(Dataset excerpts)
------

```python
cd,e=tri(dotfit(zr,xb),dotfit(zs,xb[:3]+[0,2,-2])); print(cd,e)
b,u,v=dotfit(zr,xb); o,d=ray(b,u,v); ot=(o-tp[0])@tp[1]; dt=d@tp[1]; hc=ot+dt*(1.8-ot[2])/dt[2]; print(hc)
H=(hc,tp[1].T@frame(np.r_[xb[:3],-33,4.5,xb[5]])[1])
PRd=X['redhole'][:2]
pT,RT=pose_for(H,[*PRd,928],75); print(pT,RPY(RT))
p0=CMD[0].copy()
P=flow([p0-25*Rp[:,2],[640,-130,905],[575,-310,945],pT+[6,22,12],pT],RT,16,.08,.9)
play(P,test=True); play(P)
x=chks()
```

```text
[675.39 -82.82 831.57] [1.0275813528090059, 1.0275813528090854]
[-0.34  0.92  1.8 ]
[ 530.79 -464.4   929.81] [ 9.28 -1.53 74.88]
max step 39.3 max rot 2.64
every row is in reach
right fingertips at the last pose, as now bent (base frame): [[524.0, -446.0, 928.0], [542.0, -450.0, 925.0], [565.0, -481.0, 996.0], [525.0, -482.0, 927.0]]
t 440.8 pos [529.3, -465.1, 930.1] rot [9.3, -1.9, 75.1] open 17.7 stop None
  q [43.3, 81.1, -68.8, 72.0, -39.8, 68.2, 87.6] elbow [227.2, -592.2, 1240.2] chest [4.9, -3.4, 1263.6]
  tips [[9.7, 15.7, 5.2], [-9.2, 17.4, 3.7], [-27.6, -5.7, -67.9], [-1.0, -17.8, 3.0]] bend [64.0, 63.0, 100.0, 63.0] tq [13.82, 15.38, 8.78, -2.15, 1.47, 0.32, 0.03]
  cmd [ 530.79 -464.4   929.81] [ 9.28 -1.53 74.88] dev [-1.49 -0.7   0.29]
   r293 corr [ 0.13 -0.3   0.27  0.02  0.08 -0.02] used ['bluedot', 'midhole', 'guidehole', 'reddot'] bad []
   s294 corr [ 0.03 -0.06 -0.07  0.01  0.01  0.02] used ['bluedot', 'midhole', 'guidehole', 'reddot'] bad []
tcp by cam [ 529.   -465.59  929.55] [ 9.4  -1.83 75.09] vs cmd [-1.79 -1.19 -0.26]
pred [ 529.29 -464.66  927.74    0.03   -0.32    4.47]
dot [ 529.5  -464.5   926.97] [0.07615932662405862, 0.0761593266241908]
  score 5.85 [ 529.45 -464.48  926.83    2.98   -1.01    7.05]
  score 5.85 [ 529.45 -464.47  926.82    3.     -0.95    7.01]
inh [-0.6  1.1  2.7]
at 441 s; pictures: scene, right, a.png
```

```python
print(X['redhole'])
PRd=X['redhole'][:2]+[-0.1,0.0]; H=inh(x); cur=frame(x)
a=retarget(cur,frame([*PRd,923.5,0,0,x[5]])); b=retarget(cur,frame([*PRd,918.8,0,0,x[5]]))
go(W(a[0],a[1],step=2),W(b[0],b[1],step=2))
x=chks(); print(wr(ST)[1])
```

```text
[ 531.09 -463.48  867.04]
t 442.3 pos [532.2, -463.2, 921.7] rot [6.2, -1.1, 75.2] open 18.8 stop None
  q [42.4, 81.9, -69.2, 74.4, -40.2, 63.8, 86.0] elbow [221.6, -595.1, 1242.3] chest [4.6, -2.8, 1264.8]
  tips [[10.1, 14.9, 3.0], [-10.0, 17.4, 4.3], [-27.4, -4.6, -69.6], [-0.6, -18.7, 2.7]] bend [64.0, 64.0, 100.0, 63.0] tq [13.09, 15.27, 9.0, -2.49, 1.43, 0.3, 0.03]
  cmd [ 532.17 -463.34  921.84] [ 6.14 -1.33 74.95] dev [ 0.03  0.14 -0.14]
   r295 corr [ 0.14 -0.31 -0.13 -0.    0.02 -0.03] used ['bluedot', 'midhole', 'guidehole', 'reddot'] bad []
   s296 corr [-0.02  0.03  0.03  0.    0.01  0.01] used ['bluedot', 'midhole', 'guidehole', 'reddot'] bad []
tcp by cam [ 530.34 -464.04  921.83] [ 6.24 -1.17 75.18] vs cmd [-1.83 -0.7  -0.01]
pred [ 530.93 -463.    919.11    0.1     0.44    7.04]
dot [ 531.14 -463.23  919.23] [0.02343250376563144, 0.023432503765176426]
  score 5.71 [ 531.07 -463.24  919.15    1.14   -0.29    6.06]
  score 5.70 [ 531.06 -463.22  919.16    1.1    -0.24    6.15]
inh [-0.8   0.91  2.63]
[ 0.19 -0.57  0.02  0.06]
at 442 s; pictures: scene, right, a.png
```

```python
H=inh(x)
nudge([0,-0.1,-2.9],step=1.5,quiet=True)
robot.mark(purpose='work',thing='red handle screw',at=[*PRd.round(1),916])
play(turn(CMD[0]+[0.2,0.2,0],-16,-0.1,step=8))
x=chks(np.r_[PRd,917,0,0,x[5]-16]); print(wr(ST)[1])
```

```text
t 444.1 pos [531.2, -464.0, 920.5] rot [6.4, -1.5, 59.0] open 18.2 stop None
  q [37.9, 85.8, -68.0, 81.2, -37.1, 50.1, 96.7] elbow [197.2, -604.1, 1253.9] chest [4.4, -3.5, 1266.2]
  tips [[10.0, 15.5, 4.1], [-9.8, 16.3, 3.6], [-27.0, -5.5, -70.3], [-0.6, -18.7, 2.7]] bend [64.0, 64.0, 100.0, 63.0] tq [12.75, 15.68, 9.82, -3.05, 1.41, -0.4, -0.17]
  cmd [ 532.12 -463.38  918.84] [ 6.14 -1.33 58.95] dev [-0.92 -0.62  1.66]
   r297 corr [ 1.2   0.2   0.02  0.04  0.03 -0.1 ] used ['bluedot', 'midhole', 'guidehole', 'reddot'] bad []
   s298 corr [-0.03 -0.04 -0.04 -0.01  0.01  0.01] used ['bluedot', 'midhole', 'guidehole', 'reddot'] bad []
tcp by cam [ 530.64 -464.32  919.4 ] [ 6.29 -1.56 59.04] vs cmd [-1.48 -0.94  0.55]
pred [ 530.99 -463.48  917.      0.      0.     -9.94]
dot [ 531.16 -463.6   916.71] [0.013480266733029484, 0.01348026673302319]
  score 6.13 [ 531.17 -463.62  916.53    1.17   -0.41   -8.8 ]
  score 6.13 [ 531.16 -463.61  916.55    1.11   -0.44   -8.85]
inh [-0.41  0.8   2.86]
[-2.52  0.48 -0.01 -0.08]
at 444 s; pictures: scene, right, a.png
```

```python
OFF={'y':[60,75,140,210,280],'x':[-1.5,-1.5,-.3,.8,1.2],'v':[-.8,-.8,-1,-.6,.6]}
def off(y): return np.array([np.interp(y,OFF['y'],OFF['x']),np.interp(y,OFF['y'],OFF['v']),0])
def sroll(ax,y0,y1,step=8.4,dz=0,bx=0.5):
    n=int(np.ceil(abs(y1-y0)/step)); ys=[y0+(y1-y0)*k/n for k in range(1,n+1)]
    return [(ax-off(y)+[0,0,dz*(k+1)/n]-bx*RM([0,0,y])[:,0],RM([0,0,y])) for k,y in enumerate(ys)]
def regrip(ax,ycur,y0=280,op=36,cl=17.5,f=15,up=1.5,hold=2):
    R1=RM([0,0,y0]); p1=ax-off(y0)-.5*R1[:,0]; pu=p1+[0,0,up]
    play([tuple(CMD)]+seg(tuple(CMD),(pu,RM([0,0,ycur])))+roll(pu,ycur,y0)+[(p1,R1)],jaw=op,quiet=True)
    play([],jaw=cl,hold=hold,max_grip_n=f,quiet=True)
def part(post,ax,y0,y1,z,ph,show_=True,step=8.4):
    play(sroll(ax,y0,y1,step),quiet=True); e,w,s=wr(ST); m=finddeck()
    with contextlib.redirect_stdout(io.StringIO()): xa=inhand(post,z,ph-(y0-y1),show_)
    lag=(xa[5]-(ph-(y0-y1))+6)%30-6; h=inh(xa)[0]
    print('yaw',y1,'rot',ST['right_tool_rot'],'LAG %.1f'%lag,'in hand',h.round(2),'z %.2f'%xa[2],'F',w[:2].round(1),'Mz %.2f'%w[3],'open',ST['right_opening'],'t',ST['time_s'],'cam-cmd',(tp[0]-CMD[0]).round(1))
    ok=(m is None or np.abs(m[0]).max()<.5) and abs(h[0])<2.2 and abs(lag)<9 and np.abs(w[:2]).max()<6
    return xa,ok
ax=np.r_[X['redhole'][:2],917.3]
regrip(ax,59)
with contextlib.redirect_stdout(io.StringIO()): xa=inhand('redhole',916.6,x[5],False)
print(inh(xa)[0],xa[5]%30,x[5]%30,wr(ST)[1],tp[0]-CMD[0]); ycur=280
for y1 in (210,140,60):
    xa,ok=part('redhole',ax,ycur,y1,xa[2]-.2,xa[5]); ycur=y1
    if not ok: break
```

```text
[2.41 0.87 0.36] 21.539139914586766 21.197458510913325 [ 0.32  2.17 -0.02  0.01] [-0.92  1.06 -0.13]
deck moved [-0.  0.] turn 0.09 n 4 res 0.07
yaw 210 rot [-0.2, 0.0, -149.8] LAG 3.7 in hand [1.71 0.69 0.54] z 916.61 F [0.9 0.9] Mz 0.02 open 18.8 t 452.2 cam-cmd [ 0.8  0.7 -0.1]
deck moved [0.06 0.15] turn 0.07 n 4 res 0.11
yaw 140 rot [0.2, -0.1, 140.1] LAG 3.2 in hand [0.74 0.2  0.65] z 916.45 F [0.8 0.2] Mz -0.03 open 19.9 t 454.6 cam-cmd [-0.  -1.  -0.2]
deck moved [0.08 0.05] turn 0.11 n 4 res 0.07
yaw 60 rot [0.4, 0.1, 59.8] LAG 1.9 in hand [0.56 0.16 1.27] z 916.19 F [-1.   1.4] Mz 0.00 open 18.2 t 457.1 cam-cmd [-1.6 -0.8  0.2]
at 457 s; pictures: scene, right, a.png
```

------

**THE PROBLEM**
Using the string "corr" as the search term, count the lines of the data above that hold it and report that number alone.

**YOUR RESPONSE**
6